Who among us at one time or another has not woefully groaned and rolled over in one’s virginal lair attempting to bury one’s face and hopeless heart from the startling dawn in the goose down pillows, only to lament the forceful and unhappy recollection of the previous evening’s folly?
Pointedly this is not the domain solely of the reckless. Neither is it the forum of either the masses or the gentry. Neither will I suggest it is universal. There are admittedly some who are not profligate, who never speak a wounding word, some who do not smoke cigarettes or cigars or insist upon either fortified wine or double strength Cognac at the end of a nourishing meal to reward their own pitiful sense of accomplishment in this sometimes painful existence.

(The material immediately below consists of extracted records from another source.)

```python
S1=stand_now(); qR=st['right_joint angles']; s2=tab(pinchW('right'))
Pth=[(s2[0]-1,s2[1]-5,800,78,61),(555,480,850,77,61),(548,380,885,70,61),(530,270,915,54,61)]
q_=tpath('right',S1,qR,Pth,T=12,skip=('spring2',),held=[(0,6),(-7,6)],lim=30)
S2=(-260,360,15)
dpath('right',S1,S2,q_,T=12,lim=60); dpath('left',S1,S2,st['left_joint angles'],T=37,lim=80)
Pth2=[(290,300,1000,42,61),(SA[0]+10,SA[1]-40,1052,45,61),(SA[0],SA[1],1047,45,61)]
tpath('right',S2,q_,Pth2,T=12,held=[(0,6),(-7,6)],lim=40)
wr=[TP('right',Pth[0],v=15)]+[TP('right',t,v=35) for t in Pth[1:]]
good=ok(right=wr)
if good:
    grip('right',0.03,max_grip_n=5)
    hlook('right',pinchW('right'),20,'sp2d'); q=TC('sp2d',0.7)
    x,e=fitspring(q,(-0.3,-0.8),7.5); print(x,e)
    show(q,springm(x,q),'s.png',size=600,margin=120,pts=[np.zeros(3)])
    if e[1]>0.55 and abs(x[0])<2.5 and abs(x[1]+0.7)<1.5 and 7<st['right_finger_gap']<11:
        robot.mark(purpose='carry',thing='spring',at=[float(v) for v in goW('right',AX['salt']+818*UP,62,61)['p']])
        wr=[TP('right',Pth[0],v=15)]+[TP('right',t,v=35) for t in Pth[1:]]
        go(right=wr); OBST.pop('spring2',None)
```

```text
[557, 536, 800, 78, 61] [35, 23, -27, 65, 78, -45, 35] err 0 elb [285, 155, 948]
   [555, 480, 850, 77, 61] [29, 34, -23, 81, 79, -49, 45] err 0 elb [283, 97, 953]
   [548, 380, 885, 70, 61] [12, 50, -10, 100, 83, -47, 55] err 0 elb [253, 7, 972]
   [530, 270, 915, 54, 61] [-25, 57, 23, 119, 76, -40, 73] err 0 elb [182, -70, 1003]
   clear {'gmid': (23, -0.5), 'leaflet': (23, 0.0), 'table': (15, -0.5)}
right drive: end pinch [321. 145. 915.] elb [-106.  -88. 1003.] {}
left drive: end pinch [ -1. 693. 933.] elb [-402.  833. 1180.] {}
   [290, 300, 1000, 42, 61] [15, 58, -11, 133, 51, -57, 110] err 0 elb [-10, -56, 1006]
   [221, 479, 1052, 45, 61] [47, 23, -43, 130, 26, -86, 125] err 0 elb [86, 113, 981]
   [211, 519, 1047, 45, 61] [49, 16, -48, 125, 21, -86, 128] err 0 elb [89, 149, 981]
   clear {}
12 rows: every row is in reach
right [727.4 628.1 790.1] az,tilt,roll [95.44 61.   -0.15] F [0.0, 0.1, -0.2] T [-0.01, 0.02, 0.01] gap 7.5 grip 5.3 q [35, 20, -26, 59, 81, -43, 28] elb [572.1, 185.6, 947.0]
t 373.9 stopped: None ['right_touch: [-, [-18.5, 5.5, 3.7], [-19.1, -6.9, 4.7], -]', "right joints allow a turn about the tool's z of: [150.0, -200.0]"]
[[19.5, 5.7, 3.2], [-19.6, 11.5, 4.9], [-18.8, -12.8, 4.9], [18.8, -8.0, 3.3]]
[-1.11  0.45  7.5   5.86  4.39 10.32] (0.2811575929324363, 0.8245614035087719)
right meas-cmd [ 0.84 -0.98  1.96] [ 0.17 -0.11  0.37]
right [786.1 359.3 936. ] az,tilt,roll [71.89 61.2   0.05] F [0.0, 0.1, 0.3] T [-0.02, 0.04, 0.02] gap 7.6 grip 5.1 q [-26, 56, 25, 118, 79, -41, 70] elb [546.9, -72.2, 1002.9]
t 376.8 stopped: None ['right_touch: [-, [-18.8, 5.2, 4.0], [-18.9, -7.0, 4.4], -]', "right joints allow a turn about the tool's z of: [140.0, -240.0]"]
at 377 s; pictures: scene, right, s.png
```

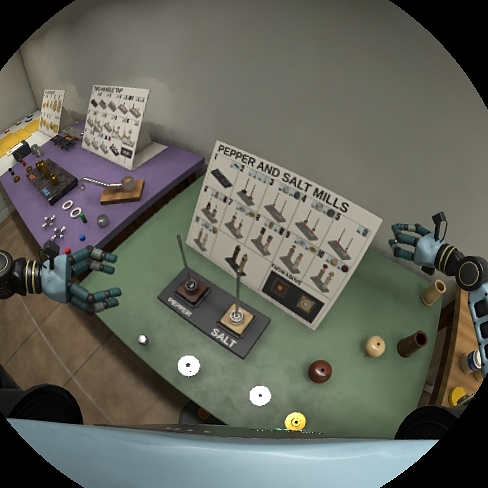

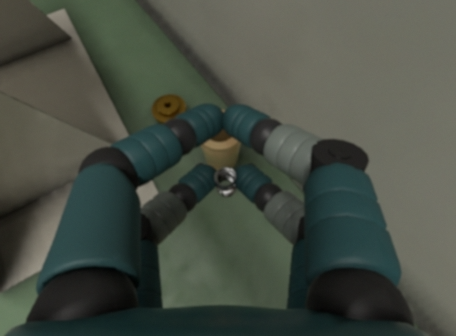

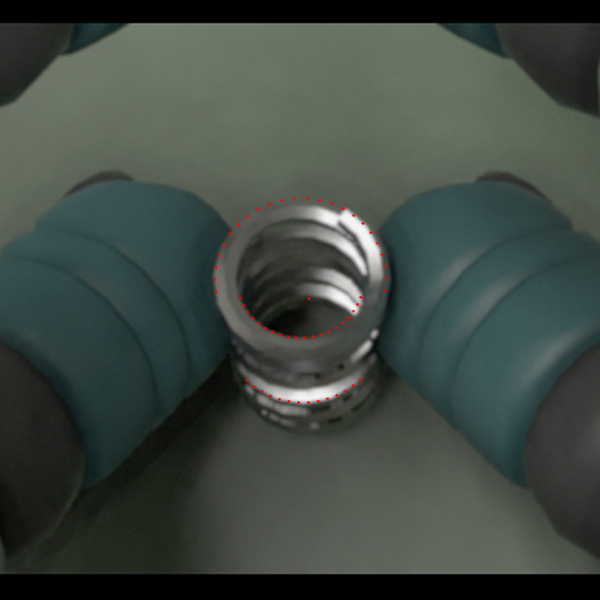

By and large people – at least those who I count among my personal friends – are more pernicious than pure and the inevitable corollary is the trouble to expiate the remorse at having been so.
The subject of regret is as plain and as unacknowledged as any other family secret. We feel the need to hide our shame from both ourselves and others. Acquiescence to failure is never a hot topic. There are few I know who can blissfully snap their fingers at the irresponsibility of such an event even though they may make every pretense to do so. Funnily enough the empowerment of this repentance is that it pushes one to recuperate any loss that one may have suffered. I have found that the succeeding necessity to recover one’s self or to compensate for the perceived inadequacies of prior performance outweighs the desire to sleep (or should I say to wallow unceasingly in the feather chrysalis).
So persuasive is the conviction of one’s errors that it at last stimulates one to split from the comforter and to plant the wearied feet upon the hardwood to commence both the physical and metaphorical ablutions of another day.
As a matter of pure lucidity, guilt – as clever a device as it may be – does little to advance the progress of mankind. It is rather a tool of ascendancy in the hands of wheeler-dealers. But it observably accomplishes little to alter the past, as if anything can! As a provocation for improvement or remediation I can see no useful purpose in its absorption in any event as it merely shackles what might otherwise be unrestrained dedication to the improving task at hand.
The admission of mischief, the surrender to the current state of affairs does not import the conclusion that alteration of one`s life-style is without merit. There is clearly forever room for enhancement.
But the prejudice against the history of one`s life does not by definition allow for its amendment. It is after all no more than an early morning reflection, a matutinal retrospection.